Juliacon 2024

Notes from an All-Julia Honours Thesis
2024-07-10 , Method (1.5)

For my Honours thesis, I extended Udell et al.'s work in Generalised Low-Rank Models (GLRMs), making GLRMs a tool for projecting data sets to a "fair" space according to various definitions of fairness. This enables the identifying of features that may act as proxy discriminators for protected characteristics such as gender and age. In this talk, I will share my experience of completing a year-long thesis, using Julia as the primary programming language, from zero Julia knowledge.


I will spend most of the three minutes talking about my journey learning Julia, from first encountering it in Udell et al.'s code to submitting an artifact written entirely in Julia. Because my thesis is in machine learning/computational humanities, I would like to highlight the differences, and in particular the advantages, of programming in Julia where most people would program in Python. It would also be nice to garner interest in making libraries for fair machine learning in Julia, which, as far as I know, do not currently exist.

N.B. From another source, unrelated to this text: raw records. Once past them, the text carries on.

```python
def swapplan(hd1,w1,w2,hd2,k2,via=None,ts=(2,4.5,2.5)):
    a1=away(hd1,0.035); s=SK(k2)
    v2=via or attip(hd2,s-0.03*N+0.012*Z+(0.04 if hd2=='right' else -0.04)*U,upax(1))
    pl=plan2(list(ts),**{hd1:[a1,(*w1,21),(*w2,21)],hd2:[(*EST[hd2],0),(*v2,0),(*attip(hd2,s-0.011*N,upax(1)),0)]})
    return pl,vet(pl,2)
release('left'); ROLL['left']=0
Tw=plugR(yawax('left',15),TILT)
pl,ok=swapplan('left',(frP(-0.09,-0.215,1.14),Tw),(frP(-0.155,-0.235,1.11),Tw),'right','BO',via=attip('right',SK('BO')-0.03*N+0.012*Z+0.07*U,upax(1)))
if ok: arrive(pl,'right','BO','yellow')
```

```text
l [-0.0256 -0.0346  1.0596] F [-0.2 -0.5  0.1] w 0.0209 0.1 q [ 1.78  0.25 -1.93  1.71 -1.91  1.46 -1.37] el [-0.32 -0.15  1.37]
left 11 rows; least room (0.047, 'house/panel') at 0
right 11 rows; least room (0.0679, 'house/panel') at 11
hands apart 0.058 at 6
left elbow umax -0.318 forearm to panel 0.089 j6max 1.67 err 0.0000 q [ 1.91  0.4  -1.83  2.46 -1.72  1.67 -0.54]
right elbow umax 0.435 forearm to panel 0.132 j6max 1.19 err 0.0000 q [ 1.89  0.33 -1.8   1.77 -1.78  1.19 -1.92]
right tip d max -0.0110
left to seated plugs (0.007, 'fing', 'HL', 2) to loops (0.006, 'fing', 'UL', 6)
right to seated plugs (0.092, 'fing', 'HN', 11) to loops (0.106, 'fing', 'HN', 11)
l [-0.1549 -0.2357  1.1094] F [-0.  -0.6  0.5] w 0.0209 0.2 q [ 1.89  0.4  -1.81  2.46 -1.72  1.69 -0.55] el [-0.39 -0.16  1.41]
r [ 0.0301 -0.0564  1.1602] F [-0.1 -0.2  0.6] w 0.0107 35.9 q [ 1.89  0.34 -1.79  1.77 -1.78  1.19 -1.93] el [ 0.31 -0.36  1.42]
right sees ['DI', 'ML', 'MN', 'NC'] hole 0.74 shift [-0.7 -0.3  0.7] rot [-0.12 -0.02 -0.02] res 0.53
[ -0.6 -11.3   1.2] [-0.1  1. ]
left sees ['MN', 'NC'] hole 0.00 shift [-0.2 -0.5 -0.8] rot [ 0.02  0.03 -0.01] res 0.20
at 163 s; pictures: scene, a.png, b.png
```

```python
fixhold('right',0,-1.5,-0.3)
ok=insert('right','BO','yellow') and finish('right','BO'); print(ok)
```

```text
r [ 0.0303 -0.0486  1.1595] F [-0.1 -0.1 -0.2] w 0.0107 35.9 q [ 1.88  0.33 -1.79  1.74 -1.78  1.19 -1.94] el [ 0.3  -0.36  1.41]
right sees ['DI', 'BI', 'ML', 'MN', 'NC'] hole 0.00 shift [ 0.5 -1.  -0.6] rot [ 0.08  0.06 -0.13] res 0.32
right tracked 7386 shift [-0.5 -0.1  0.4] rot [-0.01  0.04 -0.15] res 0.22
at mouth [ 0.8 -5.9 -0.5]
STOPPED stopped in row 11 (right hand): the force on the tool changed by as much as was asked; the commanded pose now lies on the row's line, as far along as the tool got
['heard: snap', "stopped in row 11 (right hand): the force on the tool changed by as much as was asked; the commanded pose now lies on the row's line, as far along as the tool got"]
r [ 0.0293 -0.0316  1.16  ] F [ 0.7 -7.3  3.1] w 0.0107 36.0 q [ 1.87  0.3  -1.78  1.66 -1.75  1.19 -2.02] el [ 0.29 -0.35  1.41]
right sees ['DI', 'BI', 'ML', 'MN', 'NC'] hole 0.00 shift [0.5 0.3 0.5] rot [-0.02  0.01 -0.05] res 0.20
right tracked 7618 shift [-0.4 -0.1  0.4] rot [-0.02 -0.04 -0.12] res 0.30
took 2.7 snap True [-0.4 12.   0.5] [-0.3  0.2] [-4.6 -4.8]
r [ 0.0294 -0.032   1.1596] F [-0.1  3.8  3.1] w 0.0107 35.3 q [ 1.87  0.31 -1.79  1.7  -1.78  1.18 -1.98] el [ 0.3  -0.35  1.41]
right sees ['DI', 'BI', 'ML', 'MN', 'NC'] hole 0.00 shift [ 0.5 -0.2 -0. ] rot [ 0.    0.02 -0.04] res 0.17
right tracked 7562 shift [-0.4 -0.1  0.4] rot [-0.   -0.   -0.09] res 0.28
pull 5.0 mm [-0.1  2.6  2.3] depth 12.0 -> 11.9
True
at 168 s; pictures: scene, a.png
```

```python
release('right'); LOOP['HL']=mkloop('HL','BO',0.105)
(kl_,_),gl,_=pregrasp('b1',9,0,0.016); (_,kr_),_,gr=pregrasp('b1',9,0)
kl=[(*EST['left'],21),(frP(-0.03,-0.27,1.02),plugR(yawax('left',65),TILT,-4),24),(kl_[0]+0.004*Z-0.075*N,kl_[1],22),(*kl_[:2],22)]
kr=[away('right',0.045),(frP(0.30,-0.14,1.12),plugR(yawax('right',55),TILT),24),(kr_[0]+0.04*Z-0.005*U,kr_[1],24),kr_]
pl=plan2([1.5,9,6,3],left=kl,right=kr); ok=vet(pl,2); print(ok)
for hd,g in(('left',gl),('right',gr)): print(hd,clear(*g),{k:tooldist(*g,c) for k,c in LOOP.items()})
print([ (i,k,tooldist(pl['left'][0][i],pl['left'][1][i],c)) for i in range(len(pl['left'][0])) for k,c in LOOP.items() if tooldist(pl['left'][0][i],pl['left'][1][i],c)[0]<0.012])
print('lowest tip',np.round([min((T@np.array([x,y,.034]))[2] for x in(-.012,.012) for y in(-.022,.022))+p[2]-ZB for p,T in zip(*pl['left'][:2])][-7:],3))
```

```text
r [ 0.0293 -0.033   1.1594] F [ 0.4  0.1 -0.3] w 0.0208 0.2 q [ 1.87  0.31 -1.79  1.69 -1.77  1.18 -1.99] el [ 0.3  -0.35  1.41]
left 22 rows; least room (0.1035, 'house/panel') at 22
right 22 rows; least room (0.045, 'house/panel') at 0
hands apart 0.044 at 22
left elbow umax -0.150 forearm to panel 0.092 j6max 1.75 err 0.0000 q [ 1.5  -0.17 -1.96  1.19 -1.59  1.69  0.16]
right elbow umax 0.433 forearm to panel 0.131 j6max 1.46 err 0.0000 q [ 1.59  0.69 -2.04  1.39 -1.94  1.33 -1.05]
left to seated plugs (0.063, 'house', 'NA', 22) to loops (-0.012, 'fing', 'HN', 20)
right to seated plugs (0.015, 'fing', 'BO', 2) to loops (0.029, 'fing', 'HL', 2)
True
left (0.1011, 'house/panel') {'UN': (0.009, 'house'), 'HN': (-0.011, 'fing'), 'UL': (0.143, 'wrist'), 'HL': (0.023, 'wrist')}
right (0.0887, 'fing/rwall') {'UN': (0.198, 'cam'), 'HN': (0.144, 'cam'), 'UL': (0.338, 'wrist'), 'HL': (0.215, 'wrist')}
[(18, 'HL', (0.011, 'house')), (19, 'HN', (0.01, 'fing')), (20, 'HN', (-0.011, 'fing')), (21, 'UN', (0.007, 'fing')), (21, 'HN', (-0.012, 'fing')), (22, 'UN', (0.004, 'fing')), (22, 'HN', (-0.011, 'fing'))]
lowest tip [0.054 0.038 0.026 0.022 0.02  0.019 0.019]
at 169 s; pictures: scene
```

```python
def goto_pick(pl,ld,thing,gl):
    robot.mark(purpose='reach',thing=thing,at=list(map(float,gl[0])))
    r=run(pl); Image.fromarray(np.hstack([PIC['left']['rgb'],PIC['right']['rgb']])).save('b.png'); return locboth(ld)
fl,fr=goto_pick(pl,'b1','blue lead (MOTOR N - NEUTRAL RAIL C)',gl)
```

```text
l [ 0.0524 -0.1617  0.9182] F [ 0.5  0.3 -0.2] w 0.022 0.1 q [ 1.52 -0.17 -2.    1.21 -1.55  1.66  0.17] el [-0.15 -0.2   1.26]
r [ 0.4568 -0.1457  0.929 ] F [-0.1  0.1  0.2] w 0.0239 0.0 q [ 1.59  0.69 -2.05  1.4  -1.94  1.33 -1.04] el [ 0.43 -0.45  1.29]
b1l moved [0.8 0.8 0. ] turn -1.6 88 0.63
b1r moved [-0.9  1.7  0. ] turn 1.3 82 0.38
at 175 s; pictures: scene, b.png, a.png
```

Two major benefits of working with Julia were its performance advantages and intuitive benchmarking suite. As a result, programming in Julia has impacted the outcome of my thesis, especially in particularly tight deadlines. A major moment in my thesis was identifying that my quadratic-time loss function was too computationally expensive to get any meaningful results in time for a major deadline, which I only identified as a result of Julia's benchmarking tools. Being able to compare heap allocations between different algorithms was a major step in my developing a linear-time approximation of my loss function.

Another major advantage I found is that Julia is a new language, and the community is tight-knit and supportive. In particular, there was one academic at my home university who is involved in the Julia community, who took the time out to have a meeting with me discussing using distributed programming in Julia to speed up my quadratic-time loss function.

Finally, I would like to briefly mention some of the challenges I encountered in programming my thesis artifact in Julia. One particular issue I encountered was an incompatibility between Julia's CUDA library and the matrix inverse function in its LinearAlgebra library, which I only managed to solve by closely following the stack trace and reading more deeply about array programming in CUDA.jl.